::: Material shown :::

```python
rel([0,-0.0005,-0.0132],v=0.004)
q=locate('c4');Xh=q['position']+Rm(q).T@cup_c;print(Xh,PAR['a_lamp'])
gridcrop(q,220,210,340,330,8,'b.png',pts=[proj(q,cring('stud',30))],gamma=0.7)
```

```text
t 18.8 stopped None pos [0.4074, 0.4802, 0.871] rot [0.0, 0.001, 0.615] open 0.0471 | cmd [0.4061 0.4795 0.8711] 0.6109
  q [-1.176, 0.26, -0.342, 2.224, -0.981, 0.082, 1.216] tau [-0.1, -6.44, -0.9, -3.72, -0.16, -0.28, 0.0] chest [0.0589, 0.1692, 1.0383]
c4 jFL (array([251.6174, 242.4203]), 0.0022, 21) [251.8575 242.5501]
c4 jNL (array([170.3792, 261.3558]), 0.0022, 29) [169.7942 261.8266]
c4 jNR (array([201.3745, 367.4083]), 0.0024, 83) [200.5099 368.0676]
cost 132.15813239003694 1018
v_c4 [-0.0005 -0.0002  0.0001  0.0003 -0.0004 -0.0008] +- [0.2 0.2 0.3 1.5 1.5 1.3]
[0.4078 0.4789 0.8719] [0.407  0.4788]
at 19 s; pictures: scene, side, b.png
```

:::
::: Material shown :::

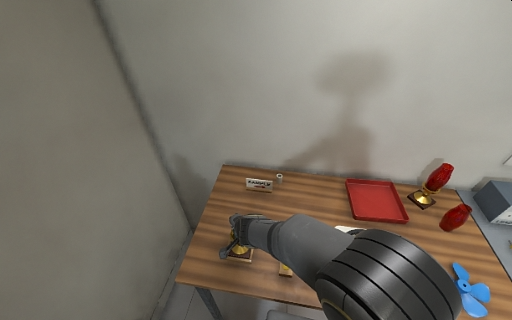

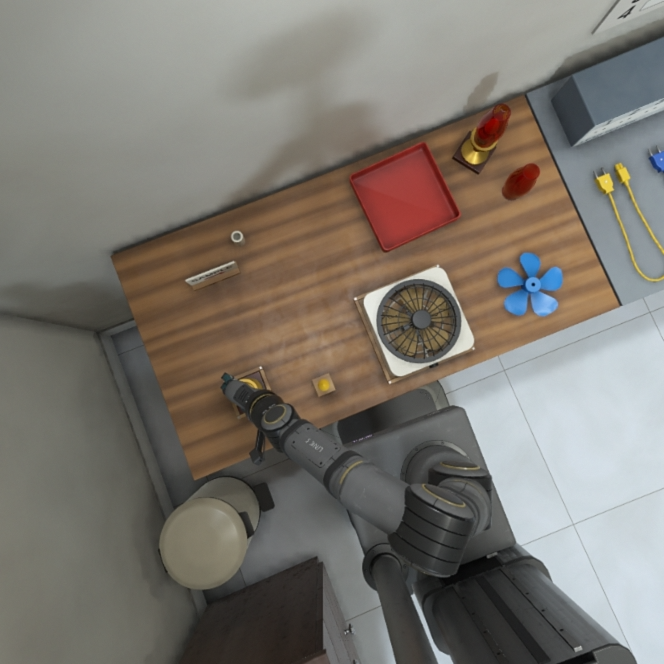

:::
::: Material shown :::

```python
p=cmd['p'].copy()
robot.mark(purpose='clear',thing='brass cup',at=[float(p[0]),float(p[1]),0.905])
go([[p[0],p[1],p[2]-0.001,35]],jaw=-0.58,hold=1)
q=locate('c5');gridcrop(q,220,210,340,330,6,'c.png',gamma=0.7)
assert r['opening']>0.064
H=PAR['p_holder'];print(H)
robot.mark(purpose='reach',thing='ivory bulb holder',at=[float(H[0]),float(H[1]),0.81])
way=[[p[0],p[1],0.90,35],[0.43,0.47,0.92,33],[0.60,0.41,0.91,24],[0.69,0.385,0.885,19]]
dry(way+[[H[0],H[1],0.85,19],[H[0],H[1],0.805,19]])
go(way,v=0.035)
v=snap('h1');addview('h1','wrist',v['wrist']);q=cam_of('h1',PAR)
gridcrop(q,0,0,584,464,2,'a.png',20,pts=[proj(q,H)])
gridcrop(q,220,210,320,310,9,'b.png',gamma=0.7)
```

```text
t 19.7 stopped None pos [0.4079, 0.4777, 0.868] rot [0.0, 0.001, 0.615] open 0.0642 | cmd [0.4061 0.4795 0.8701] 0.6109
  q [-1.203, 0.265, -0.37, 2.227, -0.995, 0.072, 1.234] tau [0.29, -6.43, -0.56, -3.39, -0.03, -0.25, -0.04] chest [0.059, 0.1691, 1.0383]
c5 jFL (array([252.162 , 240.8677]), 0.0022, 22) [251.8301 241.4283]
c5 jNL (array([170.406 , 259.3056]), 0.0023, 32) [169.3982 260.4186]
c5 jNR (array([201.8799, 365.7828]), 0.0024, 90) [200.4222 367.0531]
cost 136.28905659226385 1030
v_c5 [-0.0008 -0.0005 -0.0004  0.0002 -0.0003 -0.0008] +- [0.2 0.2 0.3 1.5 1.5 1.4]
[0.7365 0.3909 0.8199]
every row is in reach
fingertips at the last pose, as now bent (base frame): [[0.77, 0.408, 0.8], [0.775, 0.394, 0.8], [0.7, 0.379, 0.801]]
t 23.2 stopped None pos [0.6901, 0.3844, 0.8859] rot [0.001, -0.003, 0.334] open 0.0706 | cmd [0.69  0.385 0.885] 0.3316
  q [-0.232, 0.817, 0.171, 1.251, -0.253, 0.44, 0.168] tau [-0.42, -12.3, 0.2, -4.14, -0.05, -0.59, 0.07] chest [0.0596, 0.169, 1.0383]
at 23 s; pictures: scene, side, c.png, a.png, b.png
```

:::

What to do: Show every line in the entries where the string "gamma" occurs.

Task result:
gridcrop(q,220,210,340,330,8,'b.png',pts=[proj(q,cring('stud',30))],gamma=0.7)
q=locate('c5');gridcrop(q,220,210,340,330,6,'c.png',gamma=0.7)
gridcrop(q,220,210,320,310,9,'b.png',gamma=0.7)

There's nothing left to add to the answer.